In conclusion, I believe that we taxpayers must band together NOW and get this insane statute cleaned up as well as demand builders pay their full share for each home they build with no exceptions, or we will find our current property values go down the drain with taxes so high that many of us just pick up, take our losses, and get the hell out of Florida altogether.
We need to make sure that we who care will, if all else fails, peacefully protest in Tallahassee ,in large numbers if necessary ,a stop to the greed and corruption being shoved down our throats once and for all and remind all our elected officials that we live in a democracy which still, by threads, is a government ‘of the people, by the people, and for the people.’ and that we, not the builders nor their corrupt political buddies , will prevail. We need to protect the little we have left, don’t we?
How do you see it.
Timothy Patrick Welch says
Nice article…
Dennis says
Mobile home owners should be taxed at the value of the home just like home owners are.
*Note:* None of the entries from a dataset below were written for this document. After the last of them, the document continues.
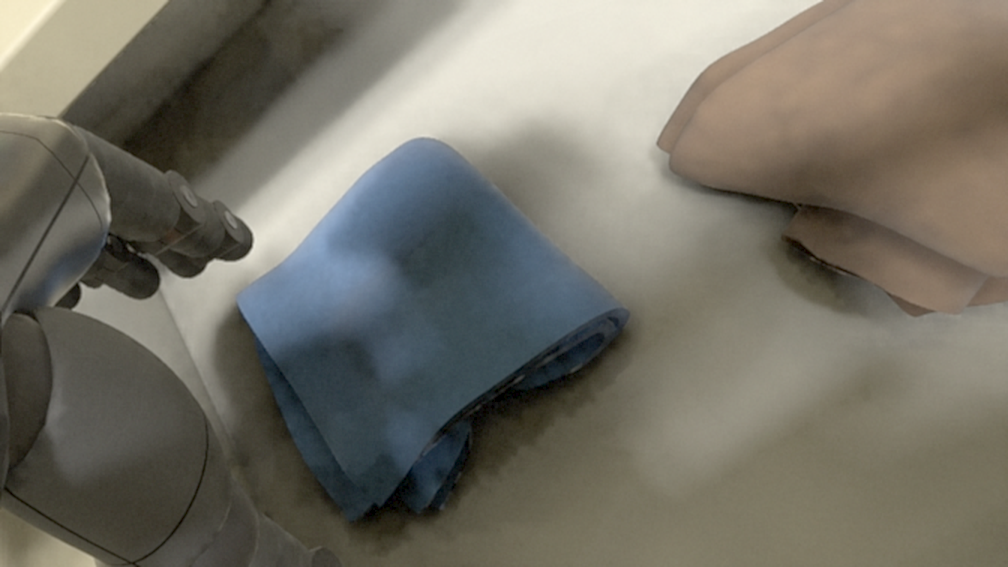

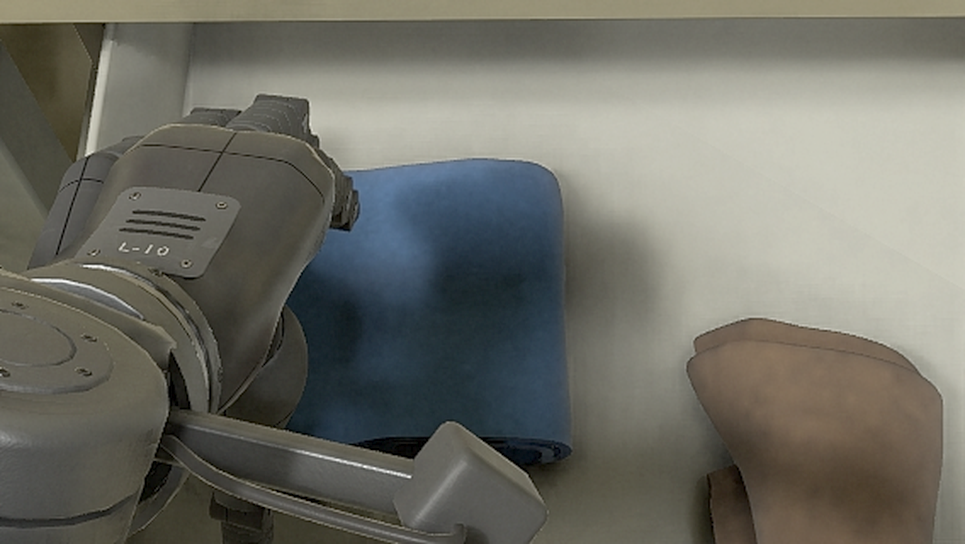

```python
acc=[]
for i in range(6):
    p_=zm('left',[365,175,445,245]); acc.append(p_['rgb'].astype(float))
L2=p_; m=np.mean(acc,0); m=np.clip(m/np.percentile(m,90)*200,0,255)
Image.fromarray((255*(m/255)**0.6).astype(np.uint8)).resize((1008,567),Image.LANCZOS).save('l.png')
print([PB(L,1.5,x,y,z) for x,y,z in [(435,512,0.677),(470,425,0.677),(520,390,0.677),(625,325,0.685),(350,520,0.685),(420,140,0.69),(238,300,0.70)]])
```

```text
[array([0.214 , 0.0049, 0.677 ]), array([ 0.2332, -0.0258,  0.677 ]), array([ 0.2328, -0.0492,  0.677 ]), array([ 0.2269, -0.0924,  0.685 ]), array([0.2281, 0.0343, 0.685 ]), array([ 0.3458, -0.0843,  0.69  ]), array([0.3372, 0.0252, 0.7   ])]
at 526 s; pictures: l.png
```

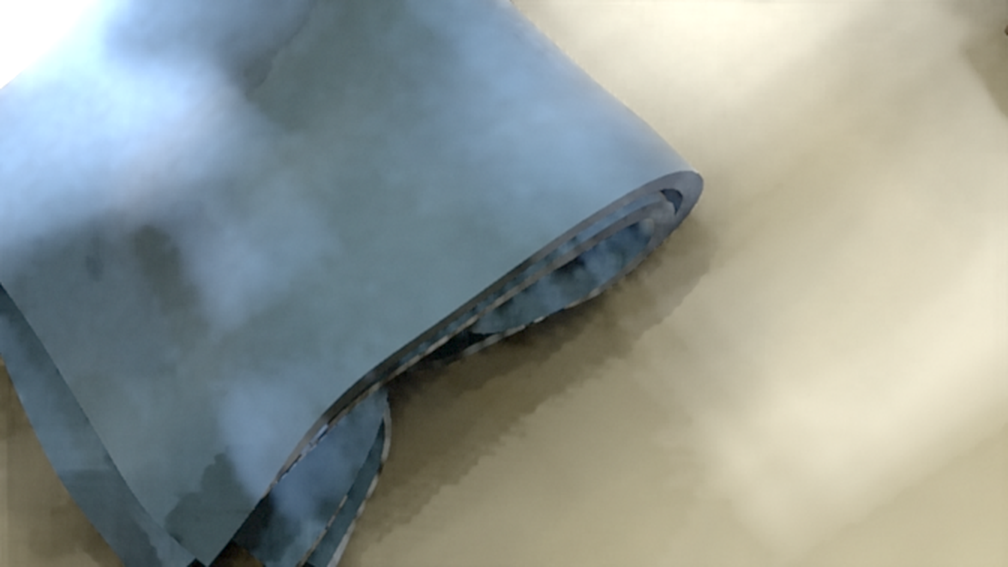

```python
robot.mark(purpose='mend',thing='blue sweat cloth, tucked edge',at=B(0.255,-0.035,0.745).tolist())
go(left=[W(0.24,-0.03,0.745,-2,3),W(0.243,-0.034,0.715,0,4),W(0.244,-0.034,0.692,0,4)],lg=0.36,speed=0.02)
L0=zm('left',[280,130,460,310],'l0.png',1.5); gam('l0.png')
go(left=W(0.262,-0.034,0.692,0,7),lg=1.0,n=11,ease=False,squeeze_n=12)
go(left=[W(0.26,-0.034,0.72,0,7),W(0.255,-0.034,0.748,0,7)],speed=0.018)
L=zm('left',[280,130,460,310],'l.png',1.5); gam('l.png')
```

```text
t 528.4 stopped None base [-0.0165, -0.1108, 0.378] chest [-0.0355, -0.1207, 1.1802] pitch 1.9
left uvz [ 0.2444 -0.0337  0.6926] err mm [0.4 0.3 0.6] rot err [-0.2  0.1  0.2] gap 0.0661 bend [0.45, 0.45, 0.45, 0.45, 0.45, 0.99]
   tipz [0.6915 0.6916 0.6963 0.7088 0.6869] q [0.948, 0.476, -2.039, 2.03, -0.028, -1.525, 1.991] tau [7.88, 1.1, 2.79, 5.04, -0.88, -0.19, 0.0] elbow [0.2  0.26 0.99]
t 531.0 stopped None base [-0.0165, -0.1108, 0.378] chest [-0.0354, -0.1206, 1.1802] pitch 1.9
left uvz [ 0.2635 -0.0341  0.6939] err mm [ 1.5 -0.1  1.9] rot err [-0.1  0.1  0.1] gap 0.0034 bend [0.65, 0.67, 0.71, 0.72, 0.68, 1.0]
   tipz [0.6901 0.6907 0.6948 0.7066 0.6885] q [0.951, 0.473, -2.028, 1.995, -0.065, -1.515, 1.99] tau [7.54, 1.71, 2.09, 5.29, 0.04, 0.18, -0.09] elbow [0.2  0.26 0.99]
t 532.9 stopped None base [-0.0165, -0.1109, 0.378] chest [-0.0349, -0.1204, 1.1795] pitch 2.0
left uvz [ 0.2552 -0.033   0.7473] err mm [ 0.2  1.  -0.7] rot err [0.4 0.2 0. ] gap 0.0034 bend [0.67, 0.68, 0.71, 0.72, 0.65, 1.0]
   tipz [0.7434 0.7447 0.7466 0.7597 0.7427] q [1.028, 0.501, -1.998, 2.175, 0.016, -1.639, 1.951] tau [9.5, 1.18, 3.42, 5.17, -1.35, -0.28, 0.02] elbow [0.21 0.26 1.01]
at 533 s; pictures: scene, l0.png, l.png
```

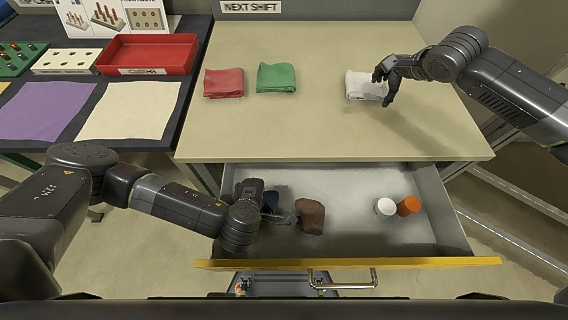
They have a massive break here. Also, I would like to see the fee raised to $20000! Maybe this would slow down all the massive home developments in Flagler County. Getting to be like unlivable Orlando. I’ve even thought about running for city counsel so I could vote against all the zoning requests to change property from agriculture or commercial to residential.
JLS says
What a well-written, informative article about this issue. Thank you, FlaglerLive. We need excellent schools, libraries, performing arts facilities, community centers, bridge clubs, pickleball courts, law enforcement, trash pick-up, drainage, tennis courts, lighting, mental health services, news organizations… and on and on. To the extent that I can, I am happy to subsidize these services in Flagler County, even though I don’t use all of them. Although I am no longer working, I plan to continue LIVING, so I want my community here to be as educated, informed, healthy, happy, and well-rounded as my previous community in Illinois.
Include All Facts says
[Your comment include several inaccuracies. Please verify and document before posting. Thanks.–FL]
This article fails to mention that 1. the school board already has a bank account sitting with 30 million in collected impact fees to help build new schools (standard school funding is mostly done with grants not paid in full with cash up front), 2. Impact fees are only placed on new homes built and ads to new home cost that people are already struggling with, 3. Impact fees can ONLY be used to build a new school, 4. Student population in Flagler has barely moved in the last decade. 5. The amount increase requested by the school board is actually illegal by law they can only request a 50% increase and they are asking for 100%.
Algernon says
Excellent letter JLS. So much good said in such a short space. Thank you.